According to the 1997 Constitution, the Great Council of Chiefs had two major powers:
- It functioned as an electoral college to elect the president and vice-president of Fiji, for a five-year term. In certain circumstances prescribed by the Constitution, it might remove the president or vice-president from office, in the case of felony, incompetence, negligence, or being unable to carry out their constitutional duties.
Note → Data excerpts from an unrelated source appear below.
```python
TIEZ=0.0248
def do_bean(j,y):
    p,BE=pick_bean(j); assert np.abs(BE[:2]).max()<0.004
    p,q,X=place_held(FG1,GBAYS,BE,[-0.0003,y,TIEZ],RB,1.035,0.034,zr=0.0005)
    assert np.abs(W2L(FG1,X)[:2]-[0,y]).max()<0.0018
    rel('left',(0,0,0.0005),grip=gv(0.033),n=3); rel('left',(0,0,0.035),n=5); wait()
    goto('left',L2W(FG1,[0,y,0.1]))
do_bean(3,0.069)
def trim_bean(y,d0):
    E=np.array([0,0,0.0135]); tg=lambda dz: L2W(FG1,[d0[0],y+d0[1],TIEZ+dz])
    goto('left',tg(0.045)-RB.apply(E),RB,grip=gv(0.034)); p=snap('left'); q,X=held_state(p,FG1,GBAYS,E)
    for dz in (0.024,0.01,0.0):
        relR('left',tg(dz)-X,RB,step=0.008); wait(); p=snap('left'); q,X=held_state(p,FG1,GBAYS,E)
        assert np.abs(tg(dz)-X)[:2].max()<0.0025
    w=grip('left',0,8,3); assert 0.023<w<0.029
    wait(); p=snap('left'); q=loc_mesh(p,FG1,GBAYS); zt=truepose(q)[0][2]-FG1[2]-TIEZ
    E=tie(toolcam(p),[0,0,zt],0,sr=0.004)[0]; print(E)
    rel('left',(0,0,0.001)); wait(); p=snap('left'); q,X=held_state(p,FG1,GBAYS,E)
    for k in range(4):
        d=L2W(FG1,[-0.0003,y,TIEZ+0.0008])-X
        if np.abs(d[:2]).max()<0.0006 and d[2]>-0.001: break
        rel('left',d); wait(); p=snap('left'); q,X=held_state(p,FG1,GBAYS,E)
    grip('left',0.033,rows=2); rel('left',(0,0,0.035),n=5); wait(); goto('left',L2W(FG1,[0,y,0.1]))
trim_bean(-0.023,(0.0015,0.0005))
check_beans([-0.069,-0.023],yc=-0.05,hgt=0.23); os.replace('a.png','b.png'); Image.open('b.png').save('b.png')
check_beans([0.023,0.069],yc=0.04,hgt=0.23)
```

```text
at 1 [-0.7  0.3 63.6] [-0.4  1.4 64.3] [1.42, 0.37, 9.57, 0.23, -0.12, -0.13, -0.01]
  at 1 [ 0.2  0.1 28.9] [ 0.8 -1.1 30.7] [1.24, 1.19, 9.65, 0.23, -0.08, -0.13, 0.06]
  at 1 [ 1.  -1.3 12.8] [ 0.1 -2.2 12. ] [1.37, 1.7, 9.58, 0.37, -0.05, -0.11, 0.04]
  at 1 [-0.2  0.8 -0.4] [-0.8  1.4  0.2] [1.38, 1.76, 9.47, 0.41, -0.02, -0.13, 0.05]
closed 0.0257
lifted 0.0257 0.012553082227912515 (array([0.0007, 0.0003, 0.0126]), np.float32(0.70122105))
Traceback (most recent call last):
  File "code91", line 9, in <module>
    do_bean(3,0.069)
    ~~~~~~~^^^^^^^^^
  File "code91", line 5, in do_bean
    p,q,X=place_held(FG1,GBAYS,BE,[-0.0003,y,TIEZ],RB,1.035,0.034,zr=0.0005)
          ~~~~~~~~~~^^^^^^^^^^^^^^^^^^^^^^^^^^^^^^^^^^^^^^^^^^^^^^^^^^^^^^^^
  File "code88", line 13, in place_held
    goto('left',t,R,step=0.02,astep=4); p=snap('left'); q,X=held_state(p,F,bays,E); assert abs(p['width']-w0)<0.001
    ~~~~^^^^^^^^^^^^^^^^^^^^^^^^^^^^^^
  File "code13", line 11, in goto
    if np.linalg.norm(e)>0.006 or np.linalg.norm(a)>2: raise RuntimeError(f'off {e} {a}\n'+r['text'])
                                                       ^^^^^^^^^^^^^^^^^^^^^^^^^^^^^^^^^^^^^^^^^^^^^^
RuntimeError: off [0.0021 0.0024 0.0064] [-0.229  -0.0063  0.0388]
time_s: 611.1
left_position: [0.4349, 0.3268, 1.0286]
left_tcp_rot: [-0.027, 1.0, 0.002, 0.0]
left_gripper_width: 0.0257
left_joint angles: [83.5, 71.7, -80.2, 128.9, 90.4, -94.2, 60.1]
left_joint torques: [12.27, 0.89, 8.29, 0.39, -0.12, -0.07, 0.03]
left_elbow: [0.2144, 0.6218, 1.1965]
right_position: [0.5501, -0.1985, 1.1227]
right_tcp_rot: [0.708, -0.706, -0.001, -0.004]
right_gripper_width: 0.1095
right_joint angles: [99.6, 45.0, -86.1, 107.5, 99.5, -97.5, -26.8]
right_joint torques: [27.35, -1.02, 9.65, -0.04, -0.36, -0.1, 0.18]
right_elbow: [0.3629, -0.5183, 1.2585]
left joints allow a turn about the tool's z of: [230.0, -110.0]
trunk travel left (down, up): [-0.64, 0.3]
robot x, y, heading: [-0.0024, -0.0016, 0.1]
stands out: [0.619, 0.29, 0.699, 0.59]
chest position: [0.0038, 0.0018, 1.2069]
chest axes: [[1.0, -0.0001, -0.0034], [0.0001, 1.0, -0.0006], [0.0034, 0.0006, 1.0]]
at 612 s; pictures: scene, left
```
- It chose 14 of the 32 members of the Senate. (Although senators were ceremonially appointed by the president, his role was a mere formality: the Constitution obligated him to accept and appoint the 14 nominees chosen by the council, as well as 18 senators nominated by other institutions (Prime Minister 9, Leader of the Opposition 8, Council of Rotuma 1). Filling nearly half of the seats in the Senate, the nominees of the Great Council of Chiefs had an effective veto if they voted as a block, as they were almost certain to be joined by enough of the other senators to muster a majority. They did not always vote as a block, however: Fiji's chiefs are a very diverse body. In practice, the Great Council of Chiefs delegated its prerogative of choosing Senators to Fiji's fourteen provincial councils, with each province choosing one senator.

In addition to these constitutionally mandated functions, the Great Council of Chiefs had other roles that might from time to time be prescribed by law. In addition, it was considered almost compulsory for the government to consult and secure the approval of the Council before making major changes to the Constitution, although nothing in the Constitution required it to do so.